Models Genesis (2004.07882v4)

Abstract: Transfer learning from natural images to medical images has been established as one of the most practical paradigms in deep learning for medical image analysis. To fit this paradigm, however, 3D imaging tasks in the most prominent imaging modalities (e.g., CT and MRI) have to be reformulated and solved in 2D, losing rich 3D anatomical information, thereby inevitably compromising its performance.
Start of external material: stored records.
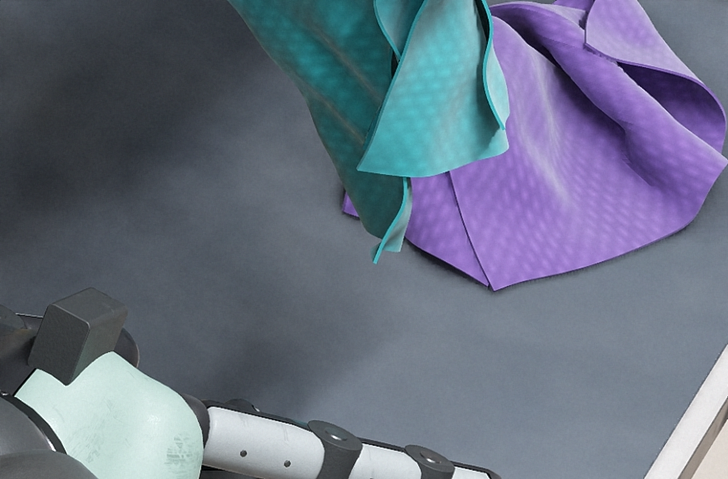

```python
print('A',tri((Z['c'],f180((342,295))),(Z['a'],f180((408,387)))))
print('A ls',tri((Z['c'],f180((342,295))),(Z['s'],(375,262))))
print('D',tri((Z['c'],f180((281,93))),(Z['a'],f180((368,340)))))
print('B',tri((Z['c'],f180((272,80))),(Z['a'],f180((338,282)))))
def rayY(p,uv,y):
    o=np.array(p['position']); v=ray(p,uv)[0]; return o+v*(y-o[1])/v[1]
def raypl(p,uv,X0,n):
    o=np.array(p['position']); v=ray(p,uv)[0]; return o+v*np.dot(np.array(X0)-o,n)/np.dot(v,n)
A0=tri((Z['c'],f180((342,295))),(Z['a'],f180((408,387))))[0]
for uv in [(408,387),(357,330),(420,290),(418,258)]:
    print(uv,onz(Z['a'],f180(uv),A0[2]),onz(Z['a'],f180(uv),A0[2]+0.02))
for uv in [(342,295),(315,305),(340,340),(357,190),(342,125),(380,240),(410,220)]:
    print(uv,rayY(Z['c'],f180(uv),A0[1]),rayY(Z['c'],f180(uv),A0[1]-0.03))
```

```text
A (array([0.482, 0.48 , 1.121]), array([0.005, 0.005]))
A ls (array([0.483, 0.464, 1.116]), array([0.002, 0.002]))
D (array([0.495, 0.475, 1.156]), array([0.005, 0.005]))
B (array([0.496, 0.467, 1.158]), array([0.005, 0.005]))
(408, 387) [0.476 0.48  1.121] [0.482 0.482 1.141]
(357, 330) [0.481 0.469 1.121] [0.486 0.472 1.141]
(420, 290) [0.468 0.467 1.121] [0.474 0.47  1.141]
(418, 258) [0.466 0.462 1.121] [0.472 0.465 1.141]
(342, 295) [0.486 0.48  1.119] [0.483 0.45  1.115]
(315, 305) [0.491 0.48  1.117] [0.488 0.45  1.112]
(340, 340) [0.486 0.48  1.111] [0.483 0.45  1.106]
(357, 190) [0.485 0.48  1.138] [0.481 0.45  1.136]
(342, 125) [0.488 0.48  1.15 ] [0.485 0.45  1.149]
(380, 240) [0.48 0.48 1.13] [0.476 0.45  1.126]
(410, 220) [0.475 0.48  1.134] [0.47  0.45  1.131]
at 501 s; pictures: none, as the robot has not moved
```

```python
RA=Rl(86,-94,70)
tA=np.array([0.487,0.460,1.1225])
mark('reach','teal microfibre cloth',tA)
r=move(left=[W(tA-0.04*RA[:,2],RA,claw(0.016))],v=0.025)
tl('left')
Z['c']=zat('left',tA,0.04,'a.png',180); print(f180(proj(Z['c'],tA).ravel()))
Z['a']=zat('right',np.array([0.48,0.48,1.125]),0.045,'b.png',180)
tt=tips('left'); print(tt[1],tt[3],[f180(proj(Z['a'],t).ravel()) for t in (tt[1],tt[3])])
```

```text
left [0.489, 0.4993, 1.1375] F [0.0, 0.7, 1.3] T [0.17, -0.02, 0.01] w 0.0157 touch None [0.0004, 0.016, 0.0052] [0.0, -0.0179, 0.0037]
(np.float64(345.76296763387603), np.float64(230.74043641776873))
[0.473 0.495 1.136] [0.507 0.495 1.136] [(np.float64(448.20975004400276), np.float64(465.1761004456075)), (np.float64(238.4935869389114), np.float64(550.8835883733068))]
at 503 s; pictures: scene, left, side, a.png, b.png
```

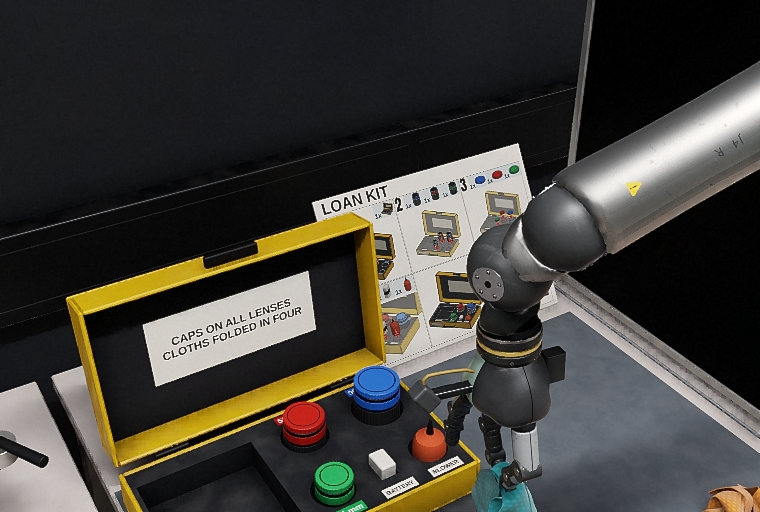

To overcome this limitation, we have built a set of models, called Generic Autodidactic Models, nicknamed Models Genesis, because they are created ex nihilo (with no manual labeling), self-taught (learnt by self-supervision), and generic (served as source models for generating application-specific target models). Our extensive experiments demonstrate that our Models Genesis significantly outperform learning from scratch and existing pre-trained 3D models in all five target 3D applications covering both segmentation and classification. More importantly, learning a model from scratch simply in 3D may not necessarily yield performance better than transfer learning from ImageNet in 2D, but our Models Genesis consistently top any 2D/2.5D approaches including fine-tuning the models pre-trained from ImageNet as well as fine-tuning the 2D versions of our Models Genesis, confirming the importance of 3D anatomical information and significance of Models Genesis for 3D medical imaging. This performance is attributed to our unified self-supervised learning framework, built on a simple yet powerful observation: the sophisticated and recurrent anatomy in medical images can serve as strong yet free supervision signals for deep models to learn common anatomical representation automatically via self-supervision. As open science, all codes and pre-trained Models Genesis are available at https://github.com/MrGiovanni/ModelsGenesis.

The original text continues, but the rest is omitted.